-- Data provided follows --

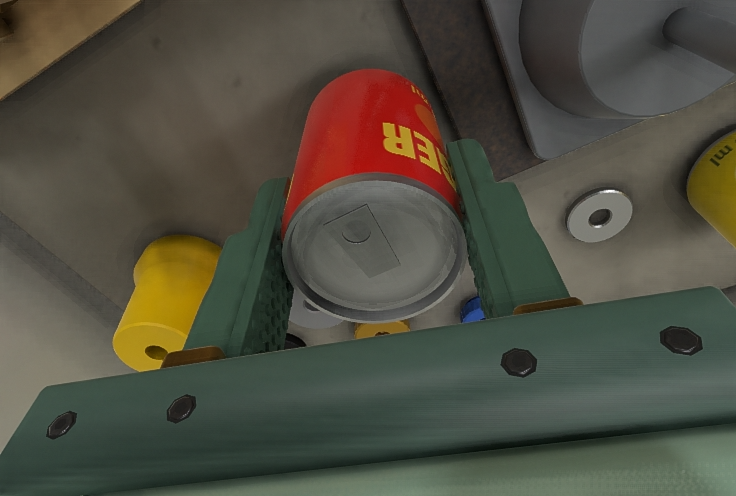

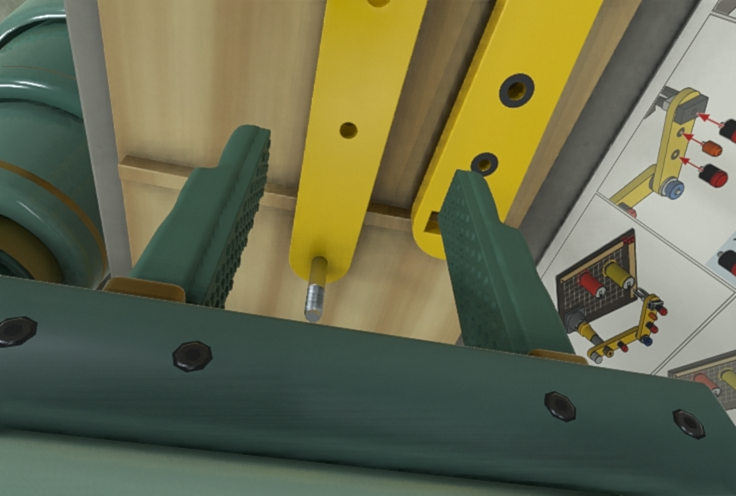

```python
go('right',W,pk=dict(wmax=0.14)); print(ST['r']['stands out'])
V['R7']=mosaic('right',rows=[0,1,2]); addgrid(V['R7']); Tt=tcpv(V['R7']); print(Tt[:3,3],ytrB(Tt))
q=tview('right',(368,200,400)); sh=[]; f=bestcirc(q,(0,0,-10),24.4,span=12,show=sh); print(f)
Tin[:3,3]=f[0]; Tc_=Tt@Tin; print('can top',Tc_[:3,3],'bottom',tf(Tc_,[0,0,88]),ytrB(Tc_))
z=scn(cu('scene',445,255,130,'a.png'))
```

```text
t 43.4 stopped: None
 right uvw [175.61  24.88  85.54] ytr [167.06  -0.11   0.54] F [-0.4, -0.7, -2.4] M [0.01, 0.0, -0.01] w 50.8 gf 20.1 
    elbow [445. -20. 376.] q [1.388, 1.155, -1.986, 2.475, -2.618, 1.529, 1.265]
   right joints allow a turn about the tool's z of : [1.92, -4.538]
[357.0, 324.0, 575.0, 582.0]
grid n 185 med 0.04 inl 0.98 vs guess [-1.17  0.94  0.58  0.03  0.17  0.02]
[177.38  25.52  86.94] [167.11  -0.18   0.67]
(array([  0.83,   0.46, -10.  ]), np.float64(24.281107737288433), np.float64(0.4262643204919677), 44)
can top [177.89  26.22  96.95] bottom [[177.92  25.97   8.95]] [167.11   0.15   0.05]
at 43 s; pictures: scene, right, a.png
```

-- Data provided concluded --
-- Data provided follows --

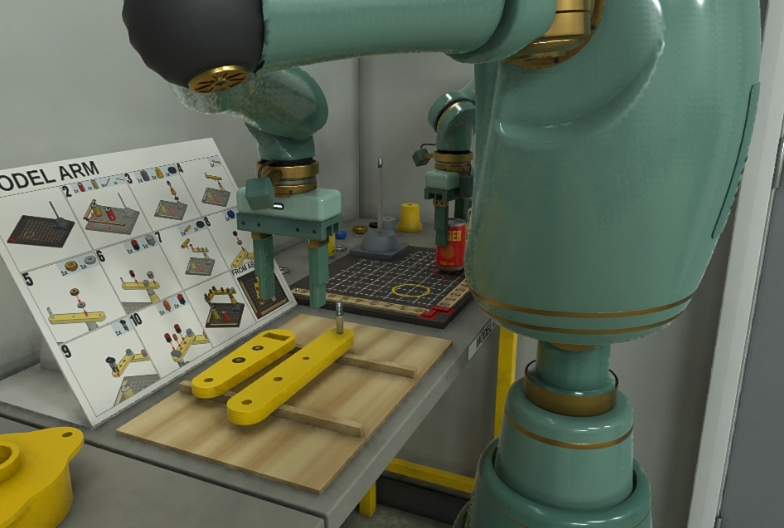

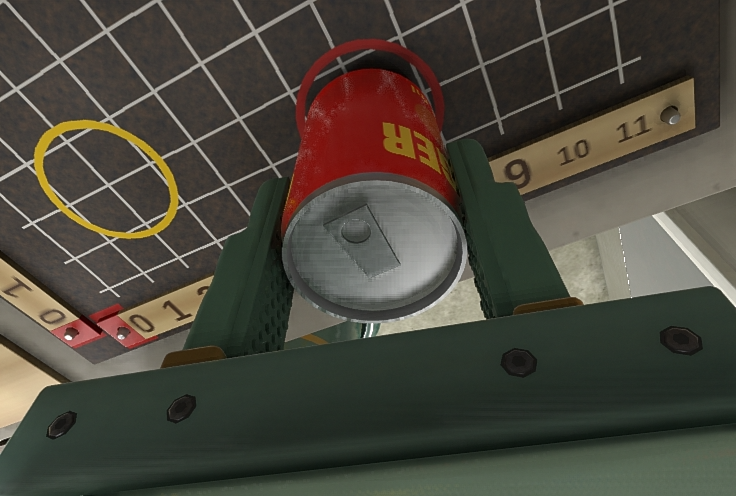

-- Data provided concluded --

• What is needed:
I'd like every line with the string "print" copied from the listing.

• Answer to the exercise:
go('right',W,pk=dict(wmax=0.14)); print(ST['r']['stands out'])
V['R7']=mosaic('right',rows=[0,1,2]); addgrid(V['R7']); Tt=tcpv(V['R7']); print(Tt[:3,3],ytrB(Tt))
q=tview('right',(368,200,400)); sh=[]; f=bestcirc(q,(0,0,-10),24.4,span=12,show=sh); print(f)
Tin[:3,3]=f[0]; Tc_=Tt@Tin; print('can top',Tc_[:3,3],'bottom',tf(Tc_,[0,0,88]),ytrB(Tc_))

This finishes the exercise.